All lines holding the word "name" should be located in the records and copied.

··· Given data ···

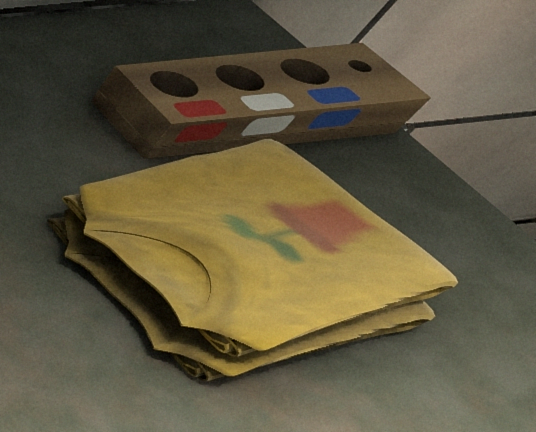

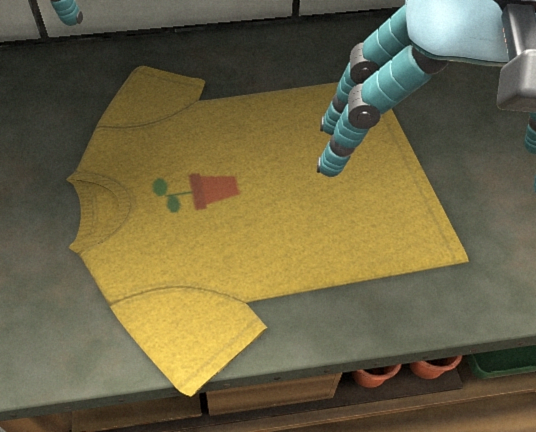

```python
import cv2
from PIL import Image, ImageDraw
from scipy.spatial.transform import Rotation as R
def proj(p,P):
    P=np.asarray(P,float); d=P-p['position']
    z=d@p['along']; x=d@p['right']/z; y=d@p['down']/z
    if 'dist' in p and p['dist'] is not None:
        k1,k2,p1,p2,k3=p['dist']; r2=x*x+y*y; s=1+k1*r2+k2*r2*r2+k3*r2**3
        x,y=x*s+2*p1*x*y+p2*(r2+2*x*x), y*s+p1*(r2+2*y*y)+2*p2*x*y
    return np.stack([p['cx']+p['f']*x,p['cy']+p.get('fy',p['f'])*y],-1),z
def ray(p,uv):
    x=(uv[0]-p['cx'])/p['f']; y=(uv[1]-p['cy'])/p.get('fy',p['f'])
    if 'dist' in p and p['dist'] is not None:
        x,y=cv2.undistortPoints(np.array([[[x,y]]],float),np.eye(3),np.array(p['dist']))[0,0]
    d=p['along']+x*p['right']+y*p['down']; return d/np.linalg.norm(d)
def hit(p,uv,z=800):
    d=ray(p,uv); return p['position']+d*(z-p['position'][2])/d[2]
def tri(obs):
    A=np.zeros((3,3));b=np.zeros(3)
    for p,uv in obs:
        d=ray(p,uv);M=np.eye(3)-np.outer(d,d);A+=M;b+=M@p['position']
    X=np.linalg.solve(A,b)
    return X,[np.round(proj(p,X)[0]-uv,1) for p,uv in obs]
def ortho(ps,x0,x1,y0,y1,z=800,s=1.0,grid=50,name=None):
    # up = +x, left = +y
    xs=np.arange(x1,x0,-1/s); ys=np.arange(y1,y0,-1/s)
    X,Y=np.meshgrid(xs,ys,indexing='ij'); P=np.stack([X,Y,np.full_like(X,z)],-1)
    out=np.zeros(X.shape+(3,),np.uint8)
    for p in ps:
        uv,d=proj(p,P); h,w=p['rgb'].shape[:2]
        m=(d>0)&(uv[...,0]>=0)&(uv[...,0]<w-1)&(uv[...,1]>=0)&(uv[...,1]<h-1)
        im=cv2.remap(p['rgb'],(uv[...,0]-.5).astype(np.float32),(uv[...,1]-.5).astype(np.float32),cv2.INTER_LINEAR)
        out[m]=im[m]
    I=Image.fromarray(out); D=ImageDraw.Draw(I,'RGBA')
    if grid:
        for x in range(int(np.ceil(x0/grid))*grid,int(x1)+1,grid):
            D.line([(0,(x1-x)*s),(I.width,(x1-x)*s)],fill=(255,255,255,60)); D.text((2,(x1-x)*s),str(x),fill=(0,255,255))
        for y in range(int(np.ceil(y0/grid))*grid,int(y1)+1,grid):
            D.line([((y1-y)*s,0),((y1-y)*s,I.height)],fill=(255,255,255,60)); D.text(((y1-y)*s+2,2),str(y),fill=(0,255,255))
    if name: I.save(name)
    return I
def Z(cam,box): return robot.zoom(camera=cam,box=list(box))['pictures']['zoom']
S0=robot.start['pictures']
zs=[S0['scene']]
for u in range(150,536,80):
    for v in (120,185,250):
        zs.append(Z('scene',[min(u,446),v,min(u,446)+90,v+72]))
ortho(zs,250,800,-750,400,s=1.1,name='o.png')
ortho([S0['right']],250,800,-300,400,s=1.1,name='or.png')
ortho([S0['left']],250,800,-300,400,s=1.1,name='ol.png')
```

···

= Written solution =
def ortho(ps,x0,x1,y0,y1,z=800,s=1.0,grid=50,name=None):
    if name: I.save(name)
ortho(zs,250,800,-750,400,s=1.1,name='o.png')
ortho([S0['right']],250,800,-300,400,s=1.1,name='or.png')
ortho([S0['left']],250,800,-300,400,s=1.1,name='ol.png')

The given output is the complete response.